Volume 18, Number 9, January 24, 2002 Issue

Connoisseur Series recital to feature young pianist

Pianist Christopher Taylor has come a long way since age 8, when he came to his piano teacher Julie Bees, armed with the first movement of Beethoven’s "Moonlight" sonata. Bees, now a WSU piano professor, was then a doctoral student at the University of Colorado.

Taylor will perform at 3 p.m. Sunday, Feb. 3, in Wiedemann Recital Hall as part of WSU’s Connoisseur Series.

In the past few years Taylor has emerged as one of the nation’s foremost young musicians. Audiences and critics alike hail the intensity and artistry he brings to the works of masters ranging from Bach and Beethoven to Boulez and Bolcom. The Washington Post, for instance, deems Taylor "one of the most impressive young pianists on the horizon today."

His program includes works by Ludwig van Beethoven, Olivier Messiaen and Robert Schumann.
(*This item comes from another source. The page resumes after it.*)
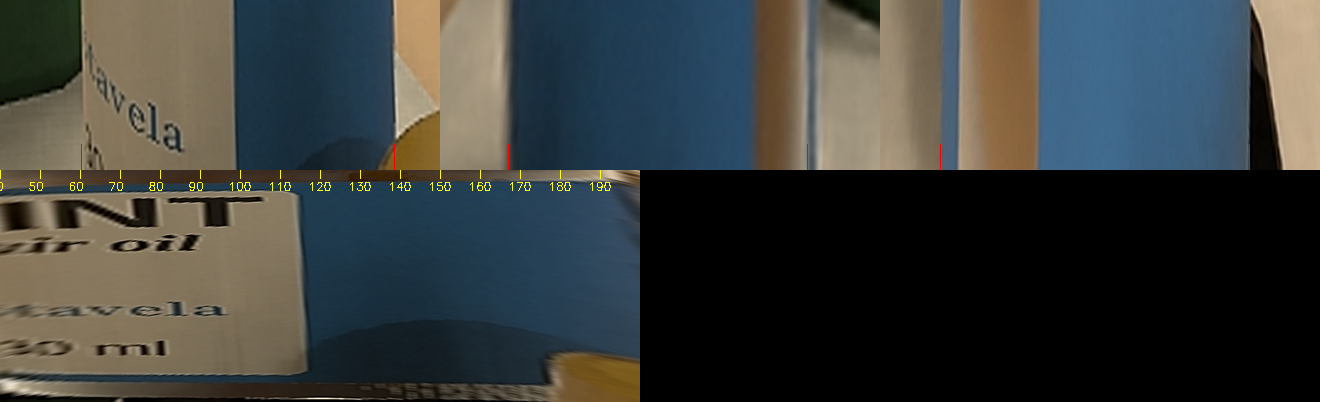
Numerous awards have confirmed Taylor’s high standing in the musical world. He was named an American Pianists’ Association Fellow for 2000. He also received an Avery Fischer Career Grant in 1996 and the bronze medal in the 1993 Van Cliburn International Piano Competition (where he was the first American to receive such high recognition in 12 years). In 1990 he took first prize in the William Kapell International Piano Competition and also became one of the first recipients of the Irving Gilmore Young Artists’ Award.

In recent seasons Taylor has performed in France, Korea, Spain, the Philippines, and the Caribbean. In the United States he has appeared with such orchestras as the New York Philharmonic, Los Angeles Philharmonic, Detroit Symphony, St. Louis Symphony, Atlanta Symphony, Houston Symphony, Utah Symphony and Boston Pops, and has toured with the Polish Chamber Philharmonic.

As a soloist he has performed in such venues as New York’s Carnegie and Alice Tully Halls, Washington’s Kennedy Center, and dozens of others. His most recent recording features works by present-day American composers William Bolcom and Derek Bermel.

Taylor says he owes much of his success to several outstanding teachers, including Russell Sherman, Maria Curcio-Diamand, Francisco Aybar, and Bees. In addition to performing, he is currently assistant professor of piano performance at the University of Wisconsin in Madison. His extra-musical activities include mathematics (in which he received a summa cum laude degree from Harvard University in 1992), philosophy, computing, linguistics, and biking.